ちなみにエルコンドルパサーについては、いわゆる「現地化」という、その後もほぼ取られていない陣営の戦略がありましたからね。ここ20年のチャレンジの端緒であり、模範でもあり、異端でもある、というのが妥当な認識と思っています。

エネイブルはサドラーズウェルズ2×3。よりによって、という濃いインブリードですね。個人的には父ナサニエルの母系に入るシルヴァーホークも気になります。そうなんですよ日本にもいましたよね、シルヴァーホークとサドラーズウェルズを、そしてサンデーサイレンスも包含したチャンピオンホースが。ひょっとしたらモーリス産駒から日仏を跨ぐ適性をもった馬がでる、かも?しれません。でないかもしれませんw


サトノダイヤモンドの2018年春は国内専念。金鯱賞から大阪杯、宝塚記念の3戦と発表されています。ただ昨年と異なるのは、凱旋門賞という秋の目標を明示していないこと。ファンの側からすれば陣営の思惑は邪推するばかりなのですが、適性と調子を加味して、秋の目標は柔軟に捉えているのでないでしょうか。池江師の私怨ともいえる強いこだわりからすれば、非常に冷静なマネジメントの視点をもっているようにも映ります。すごい勢いで周囲から止められたのかもしれませんが。

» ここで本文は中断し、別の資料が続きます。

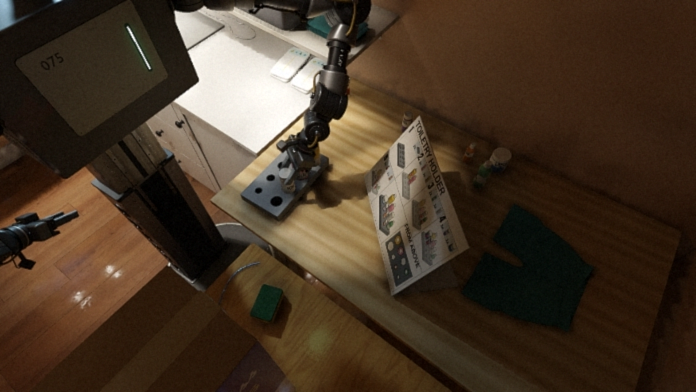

敗戦からこちら、ようやく凱旋門賞とサトノダイヤモンドが相対化されて語られるようになってきた気がしています。それだけ陣営の熱が強かったのかもしれません。より適性のある舞台を求めることもまた選択肢のうちですよね。そのうえでの再挑戦であれば、そりゃあもう全力で応援したいと思います。



最後に。

2012年9月の優駿に掲載されている、角居勝彦と伊藤雄二の対談。思い出したので引っ張り出してみました。その中で角居師は「取りやすいG1にはチャレンジした」とコメントされています。確かにアメリカンオークスや香港マイル、メルボルンカップなど早いタイミングからチャレンジされていますよね。

そして「残っているのはアメリカのダートとヨーロッパの芝」「これは日本馬の特徴と異なるから難しい」という見解も。それでも挑戦しなければというコメントもあり、頼もしい反面、ある種の悲壮感も纏っている印象も覚えております。凱旋門賞はここにあたりますものね。

一方で同師の管理したウオッカ、かなり府中に偏ったローテーションが当時から賛否を呼びました。適性のないところは使わない、という選択もありだとは思っています。それもまた管理する側の判断の範疇でしょう。

多分に個体の資質によるのでしょうが、これまでのノウハウを駆使して、可能なチューニングを施して適性の異なるであろう舞台に挑む陣営があるなら、その姿勢こそ評価していきたいと思っている次第です。